Life in 2050
- Book cover for English version
- Author: Ulrich Eberl
- Language: German English
- Publisher: Beltz & Gelberg
- Publication date: 2011
- Pages: 240
- ISBN: 978-3-407-75357-1

= Life in 2050 =

Book by Ulrich Eberl

Life in 2050 is a 2011 futurology book by Ulrich Eberl. The book deals with the effects that climate change, peak oil and the 2000s energy crisis has on the year of the mid-21st century.

This book is intended primarily for students, young professionals, university professors and politicians.

==Summary==
According to Eberl, computers would act as medical assistants. Robots may become household servants to the higher class as well as middle class, electric cars may develop an entire sensory system composed of several sensory organs, supercomputers may shrink down in size to the size of peas, vertical farming may allow farms to appear in large urban centers (utilizing specially made skyscrapers as energy-efficient farms), and virtual universities may exist online for everyone to access due to their relative lack of entry requirements; relegating the brick-and-mortar university as an "elitist status symbol." Trends in business, science and politics may lead the way for breathtaking innovations to take place.
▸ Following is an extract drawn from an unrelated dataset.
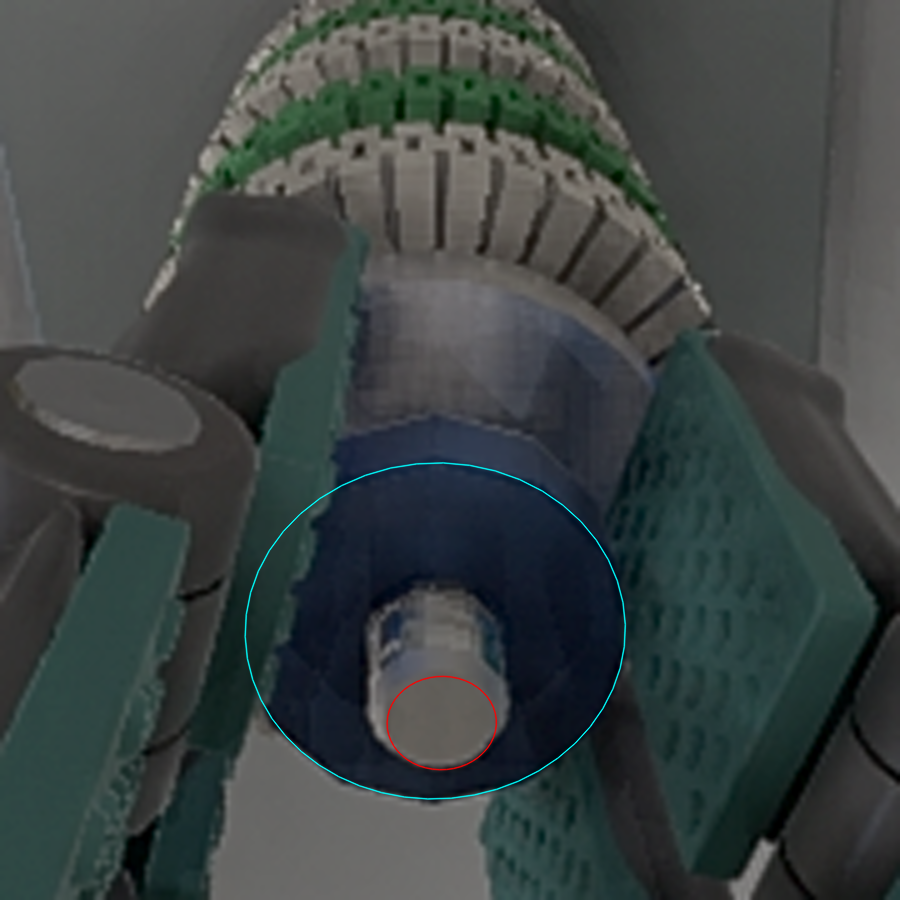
China will become the biggest economy; picking up slack from the sagging American economy. Economy prosperity will continue in Brazil, Russia, India, and China and the N-11 countries.
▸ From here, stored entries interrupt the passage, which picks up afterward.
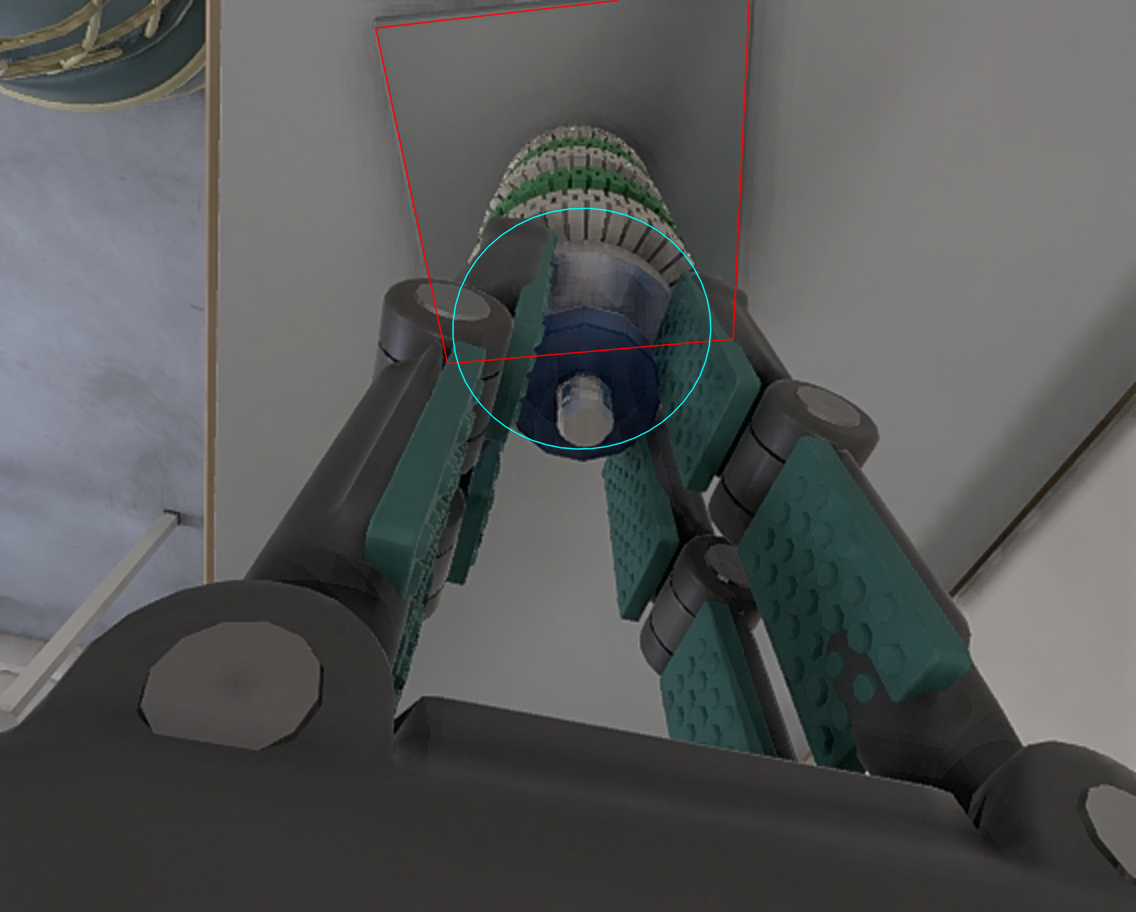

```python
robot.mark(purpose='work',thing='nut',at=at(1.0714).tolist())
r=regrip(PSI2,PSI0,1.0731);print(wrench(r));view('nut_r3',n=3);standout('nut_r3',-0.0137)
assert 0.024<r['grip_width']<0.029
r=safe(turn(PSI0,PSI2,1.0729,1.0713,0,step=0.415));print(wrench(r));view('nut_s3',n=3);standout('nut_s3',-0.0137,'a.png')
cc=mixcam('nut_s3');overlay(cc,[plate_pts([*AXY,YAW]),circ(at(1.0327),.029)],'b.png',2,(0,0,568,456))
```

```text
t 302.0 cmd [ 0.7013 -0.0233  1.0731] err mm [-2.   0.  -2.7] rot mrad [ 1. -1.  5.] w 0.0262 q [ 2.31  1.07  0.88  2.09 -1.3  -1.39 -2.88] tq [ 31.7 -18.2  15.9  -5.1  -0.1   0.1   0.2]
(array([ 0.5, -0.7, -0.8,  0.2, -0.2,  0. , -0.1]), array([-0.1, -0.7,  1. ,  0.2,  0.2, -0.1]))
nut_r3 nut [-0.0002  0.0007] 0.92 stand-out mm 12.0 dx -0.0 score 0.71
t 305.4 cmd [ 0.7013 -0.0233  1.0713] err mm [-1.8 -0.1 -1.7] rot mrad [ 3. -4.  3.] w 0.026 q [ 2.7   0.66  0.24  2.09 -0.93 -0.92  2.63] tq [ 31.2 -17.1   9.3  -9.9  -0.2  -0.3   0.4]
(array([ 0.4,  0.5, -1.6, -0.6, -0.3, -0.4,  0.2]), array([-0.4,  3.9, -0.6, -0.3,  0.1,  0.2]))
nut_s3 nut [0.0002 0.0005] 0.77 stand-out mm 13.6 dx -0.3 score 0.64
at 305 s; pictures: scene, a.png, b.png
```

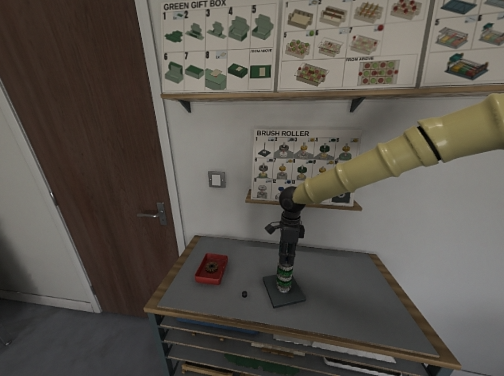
Buildings may become energy traders instead of being merely energy consumers. Power plants may become reality in desert regions like the Sahara and the Mojave Desert in the Southwestern United States. Seven billion people will live in urban areas by 2050; vastly outnumbering rural people. There will be more senior citizens than young people (between the ages of 12 and 17) and children (people under the age of 12). Wind power, in addition to solar power, hydrogen and biomass may eventually replace petroleum-based products as a universal energy carrier.
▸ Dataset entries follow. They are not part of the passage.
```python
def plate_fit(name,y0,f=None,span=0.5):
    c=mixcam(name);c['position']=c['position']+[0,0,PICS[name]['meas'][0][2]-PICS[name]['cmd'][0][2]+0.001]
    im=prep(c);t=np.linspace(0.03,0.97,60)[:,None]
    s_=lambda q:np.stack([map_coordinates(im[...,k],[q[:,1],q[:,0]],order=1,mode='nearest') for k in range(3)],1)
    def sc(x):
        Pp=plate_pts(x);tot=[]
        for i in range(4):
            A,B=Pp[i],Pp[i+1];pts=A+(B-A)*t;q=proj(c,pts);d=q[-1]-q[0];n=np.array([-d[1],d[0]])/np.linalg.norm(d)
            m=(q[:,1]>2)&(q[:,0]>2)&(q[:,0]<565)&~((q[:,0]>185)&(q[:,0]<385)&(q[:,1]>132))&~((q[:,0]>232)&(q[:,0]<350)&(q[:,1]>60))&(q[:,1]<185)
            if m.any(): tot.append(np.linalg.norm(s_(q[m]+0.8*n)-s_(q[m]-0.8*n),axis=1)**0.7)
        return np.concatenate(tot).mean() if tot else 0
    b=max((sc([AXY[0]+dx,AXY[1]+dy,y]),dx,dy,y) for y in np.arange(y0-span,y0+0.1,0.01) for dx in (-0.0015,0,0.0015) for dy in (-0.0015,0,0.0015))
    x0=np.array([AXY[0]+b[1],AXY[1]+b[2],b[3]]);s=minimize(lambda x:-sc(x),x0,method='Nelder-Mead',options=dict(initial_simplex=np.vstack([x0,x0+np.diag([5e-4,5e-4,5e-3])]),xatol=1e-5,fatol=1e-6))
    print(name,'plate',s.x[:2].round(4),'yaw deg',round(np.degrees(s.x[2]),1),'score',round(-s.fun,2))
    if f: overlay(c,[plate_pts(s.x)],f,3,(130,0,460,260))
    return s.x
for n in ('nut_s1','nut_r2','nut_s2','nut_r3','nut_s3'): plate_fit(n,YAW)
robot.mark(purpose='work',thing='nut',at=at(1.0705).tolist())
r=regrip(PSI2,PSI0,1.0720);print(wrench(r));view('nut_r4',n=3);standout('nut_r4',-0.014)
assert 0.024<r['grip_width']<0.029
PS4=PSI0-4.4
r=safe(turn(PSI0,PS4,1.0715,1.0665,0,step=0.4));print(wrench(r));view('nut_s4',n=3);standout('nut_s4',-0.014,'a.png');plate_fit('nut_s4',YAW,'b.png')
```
Remote work may become possible from "smart apartments" that can recognize a person's face and even tell what the weather is going to be like outside. Traffic lights and stop signs may disappear by 2050 because automobiles will gain the ability to communicate with each other. According to Patrick Tucker of the World Future Society, individual automobile ownership is becoming a hassle and vehicle cooperatives may solve the issues involved in owning a single vehicle. Interconnectedness may advance to the point where people may even not have to carry a phone. The communication system would be present on just a glass sheet or something more advanced than that also. This may result in no further need for communication towers.